この言葉に初めて出会ったときのことを、私は忘れられずに、強烈に覚えています。
 
留学目的でニューヨークに住み始めてまだ数か月。 大学に入学するための英語力が不足していたため、まずは大学付属の英語学校に通い始めていました。
 
私はその時もう30歳で、高校を卒業してからも英語に縁がなく10年以上経っていたので、勉強するのに苦労することは覚悟していました。 実際、レベル分けテストの結果は、8段階の下から3つめでした。 日本人で現役の大学生みたいな人は、レベル4か5ぐらいが平均的だったと思います。
 
思ったとおり、自分の英語力は、日本人にしてもあんまりいいほうではないなぁ。 でも覚悟していたことだから、これから頑張るぞ。
 
英語力そのものが低いことは、それほどショックではなかったのですが、ショックだったことは別にありました。
 
それはまず、勉強しているからといっても、英語がそんなに順調にうまくなるわけではないことでした。 特に最初のうちは、聞いてもわからないし、自分の言いたいことも伝えられない。 まるで小さい子供になったような気分でした。
 
思ったようなコミュニケーションができないというのは、すでに大人になっていて、日本で一人前に仕事をしてきた自分にとって、考えられないような無力感に襲われることでした。
 
あれだけバリバリ(?) 仕事をしてきた自分が、ここでは仕事をするどころか、まともに大人と会話することさえできないではないか。 全く何の役にも立たない人間になってしまった。
 
最初に JFK空港に降り立って、滞在先に落ち着き、初めて外に出たときの感覚も蘇ります。
 
マンハッタンのストリートに出ると、たくさんの人々が歩いています。 フルーツを売っているような屋台もあちこちに出ています。 みんな、向かっている目的地がある。 共に暮らす家族がいる。 でも私には何もない。 歩いていく先もない、家族もいない。
 
今のニューヨークに、いやアメリカ中を探しても、私が誰だか知っている人なんてひとりもいない。 ここで急に倒れても、私のことを心配してくれる人なんて誰もいないんだ。 ただのひとりの外国人が倒れてるというだけだ。
 
日本にいたら、勤務先の会社名を言えば、あぁ○○かとわかってもらえる場合もあるけれど、ここニューヨークでは、たとえ日本では大企業でも、全く知られていなかったりするのだ。 例えば NTTとか、東京三菱銀行(当時) とか、電通とか言ったって、ニューヨークでの一般的な知名度は皆無に近い。
 
自分のことを、こいつはこういう奴だと知っていてくれたり、仕事ぶりを認めてくれたりする人も、ここには誰もいないのだ。 今まで日本で暮らしていて、自分のことを知っていてくれるそういう人たちがいるというのが、生きているということだったんだなぁ、と、鳥肌が立つような感覚があったのです。
 
そういう感覚を経て、毎日いくら頑張って英語を勉強しても、なかなか上達しないという現実に疲れてきたある日。
 
いつもの英語の授業のあと、何となく人波を見たいような気になって、大学の構内の、エスカレーターのわきのところに座りました。 いつもは来ない場所でしたが、ぼーっと学生たちの人の流れを見ながら、私も彼ら彼女らのように、ちゃんと大学生になれるんだろうか、いったいいつになったら、英語ができるようになるんだろう、なんてとりとめもなく考えていた時でした。
 
“~~, ~~?”
 
なんか近くで声がしました。 最初はわからなかったのだけど、もしかして私に言ってるかな、と思って、そちらのほうを見てみたら、20歳前後のとっても若い男子学生が、私に話しかけていたのです。
 
“You look so sad.
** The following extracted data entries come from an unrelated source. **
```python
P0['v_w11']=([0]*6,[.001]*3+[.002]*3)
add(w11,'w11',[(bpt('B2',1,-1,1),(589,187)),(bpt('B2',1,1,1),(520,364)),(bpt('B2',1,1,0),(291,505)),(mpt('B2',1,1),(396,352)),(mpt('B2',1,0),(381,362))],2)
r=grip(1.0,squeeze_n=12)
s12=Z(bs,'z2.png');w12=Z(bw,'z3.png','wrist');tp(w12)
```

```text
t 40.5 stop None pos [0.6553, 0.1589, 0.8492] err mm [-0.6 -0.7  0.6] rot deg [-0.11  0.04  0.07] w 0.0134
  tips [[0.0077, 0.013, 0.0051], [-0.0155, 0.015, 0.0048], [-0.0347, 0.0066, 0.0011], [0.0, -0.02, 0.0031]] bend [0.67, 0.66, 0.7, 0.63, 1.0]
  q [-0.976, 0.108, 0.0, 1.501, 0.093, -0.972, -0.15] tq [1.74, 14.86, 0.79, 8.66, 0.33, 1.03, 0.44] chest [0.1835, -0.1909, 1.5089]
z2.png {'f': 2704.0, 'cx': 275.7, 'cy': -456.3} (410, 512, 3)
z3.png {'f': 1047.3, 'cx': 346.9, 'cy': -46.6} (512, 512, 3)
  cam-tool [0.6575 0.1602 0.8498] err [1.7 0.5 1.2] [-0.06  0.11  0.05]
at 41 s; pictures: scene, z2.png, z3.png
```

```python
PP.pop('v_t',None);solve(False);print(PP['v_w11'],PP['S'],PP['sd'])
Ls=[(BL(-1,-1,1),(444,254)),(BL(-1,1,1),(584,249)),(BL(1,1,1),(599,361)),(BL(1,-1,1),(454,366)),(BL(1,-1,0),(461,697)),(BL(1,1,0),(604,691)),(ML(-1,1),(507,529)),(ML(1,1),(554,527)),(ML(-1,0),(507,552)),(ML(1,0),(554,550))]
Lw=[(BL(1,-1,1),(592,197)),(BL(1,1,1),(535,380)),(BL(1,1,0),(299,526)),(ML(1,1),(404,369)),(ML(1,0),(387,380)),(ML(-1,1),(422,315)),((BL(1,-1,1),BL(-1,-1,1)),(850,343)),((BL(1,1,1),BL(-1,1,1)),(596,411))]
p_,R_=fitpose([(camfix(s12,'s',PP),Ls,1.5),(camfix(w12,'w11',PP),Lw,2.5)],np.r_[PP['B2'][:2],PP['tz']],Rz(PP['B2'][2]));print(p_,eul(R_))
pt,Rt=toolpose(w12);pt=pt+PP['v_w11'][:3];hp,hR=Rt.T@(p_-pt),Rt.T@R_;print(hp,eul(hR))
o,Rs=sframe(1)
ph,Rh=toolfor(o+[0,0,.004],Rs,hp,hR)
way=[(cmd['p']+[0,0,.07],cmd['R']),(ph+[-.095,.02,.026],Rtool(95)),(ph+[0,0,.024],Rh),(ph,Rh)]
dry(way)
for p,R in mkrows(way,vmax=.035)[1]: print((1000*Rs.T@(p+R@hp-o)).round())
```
What happened?” (すごく悲しそう。 何があったの?)
 
えっ悲しそうって!? そんな悲しそうな顔してたんだろうか自分は? それに、そんなことで話しかけてくれるの?
 
自分がどう答えたかは正確には覚えてないけど、英語が難しくて落ち込んでる、みたいなことを話した記憶があります。 そして、訊いてみました。 “Did I look sad? You talked to me just because I looked sad?”
 
そしたらその彼は、自分もよその国から来て、英語を覚えるのが大変だったからよくわかる、と言ってくれました。 悲しい気持ちになっている人は顔を見たらわかるよ。 だって自分たちは “human being” じゃないか。 “Do you know what human being means?”
 
“No.., I don’t think I’ve ever heard the words.”
 
彼は、持っていた自分のノートに、HUMAN BEING と書いて見せてくれました。 Human being..? やっぱり知らないや、と思っていると、彼は、大丈夫だよ、みたいなことを言って、じゃ!と去っていきました。
 
それまで全く聞いたことがない言葉ではあったのだけど、話の流れからして、「人間の心があるから」 みたいな意味であることは想像できました。
 
そしてそれはやっぱりその通りでした。 Human という言葉と違って、human being というときは、「血の通った人間」 だよという意味が強調されるのです。
 
Human being という言葉からは、誰かの気持ちに共感したり、感動したり、境遇について思いやったり、人間としての生活の環境を調えたりというような、生きている生身の人間というニュアンスを連想します。
 
“We are all human beings,” という意識は、ニューヨークではあらゆる場所で感じることができます。 学校だって、職場だって、それぞれの個人を人間として尊重するというのは当然のことで、決して絵に描いた餅ではありません。
 
政治の世界でも、人々がデモ活動をするようなときも、“We are all human beings,” の精神を感じることはよくあります。 誰かが困っているとき、つらい思いをしているとき、社会を変えなくてはいけないと行動を起こすことができるのは、人間としての心があってこそです。 コミュニティの誰かの問題は、私たちみんなの問題だというメッセージをいつも感じます。
 
日本ではこういう、人間としての心を感じることがなくなっていますね。
 
学校でのいじめ、職場でのセクハラ、パワハラ、権力者を優遇して弱い者を守らない政治。
 
自分以外の人がいくら苦しんでいても、困っていても、全く思いやることはなく、心が痛むこともないように見えます。
 
Human being の言葉を教えてくれたあの彼のことを思い出すと、今でもとても感謝の気持ちになりますし、あたたかい気持ちになります。
 
私がよっぽど暗い顔をしていたのかもしれませんが、全く知らないアジア人に、よく声をかける気になってくれたなぁと。 そのおかげで私は、あの時のピンチから救われました。
 
日本では、悲しい顔どころか、明らかに困っている人がいたって、話しかけることはほとんどないですよね。 他人のことは全く気にかけないという姿勢は、健全な human being の姿ではない。
 
We are all human beings.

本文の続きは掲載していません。